The purpose is to create memories that carry meaning.
A child who rides through Noah’s Ark may remember obedience and covenant. A teenager who faces Goliath may remember courage. A married couple who rides through the Song of Solomon may remember covenant love. A family who walks through Bethlehem may remember the humility of Christ’s birth. A guest who experiences the Passion and Resurrection may leave with a deeper sense of what redemption means. A church group walking through the Valley of Dry Bones may remember that God can breathe life into what seems dead.
That is the real power of the park. It teaches through experience.
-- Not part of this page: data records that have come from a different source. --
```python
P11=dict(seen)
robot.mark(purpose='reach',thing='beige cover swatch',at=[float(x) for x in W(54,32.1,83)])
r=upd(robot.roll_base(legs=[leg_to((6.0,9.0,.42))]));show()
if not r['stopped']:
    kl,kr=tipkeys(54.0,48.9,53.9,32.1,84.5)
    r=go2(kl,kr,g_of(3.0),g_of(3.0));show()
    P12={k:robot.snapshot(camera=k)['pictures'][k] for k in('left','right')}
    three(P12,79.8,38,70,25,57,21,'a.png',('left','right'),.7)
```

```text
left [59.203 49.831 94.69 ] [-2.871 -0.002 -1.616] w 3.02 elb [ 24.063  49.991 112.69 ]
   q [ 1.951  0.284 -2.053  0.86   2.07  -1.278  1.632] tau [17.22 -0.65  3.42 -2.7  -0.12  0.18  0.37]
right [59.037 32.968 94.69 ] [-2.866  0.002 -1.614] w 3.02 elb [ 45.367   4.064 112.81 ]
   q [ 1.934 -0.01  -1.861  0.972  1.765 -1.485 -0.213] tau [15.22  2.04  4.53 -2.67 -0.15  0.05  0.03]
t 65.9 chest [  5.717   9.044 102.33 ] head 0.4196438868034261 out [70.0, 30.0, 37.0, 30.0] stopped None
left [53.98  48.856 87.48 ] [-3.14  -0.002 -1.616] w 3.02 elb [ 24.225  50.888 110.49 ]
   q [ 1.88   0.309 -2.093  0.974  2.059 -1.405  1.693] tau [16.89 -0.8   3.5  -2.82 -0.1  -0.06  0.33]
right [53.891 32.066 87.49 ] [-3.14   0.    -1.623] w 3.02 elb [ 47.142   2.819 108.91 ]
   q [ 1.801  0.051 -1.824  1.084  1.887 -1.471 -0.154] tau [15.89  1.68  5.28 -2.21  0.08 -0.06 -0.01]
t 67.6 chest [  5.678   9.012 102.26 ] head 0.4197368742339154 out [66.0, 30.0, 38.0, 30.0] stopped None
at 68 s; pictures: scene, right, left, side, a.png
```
BibleLand exists because Christian imagination should be grand. The stories of Scripture deserve excellence. Families deserve a place where faith and adventure belong together. Children deserve memories rooted in truth. Adults deserve a place where biblical wonder is treated with seriousness and beauty. The world deserves to see that Christianity is not small, gray, lifeless, or ashamed. It is alive with drama, courage, sacrifice, mercy, judgment, mystery, resurrection, and joy.
BibleLand Campground and Theme Park is envisioned as a destination where every path has meaning, every ride tells a story, every restaurant belongs to Scripture, every garden carries symbolism, every show awakens wonder, and every visit becomes a memory.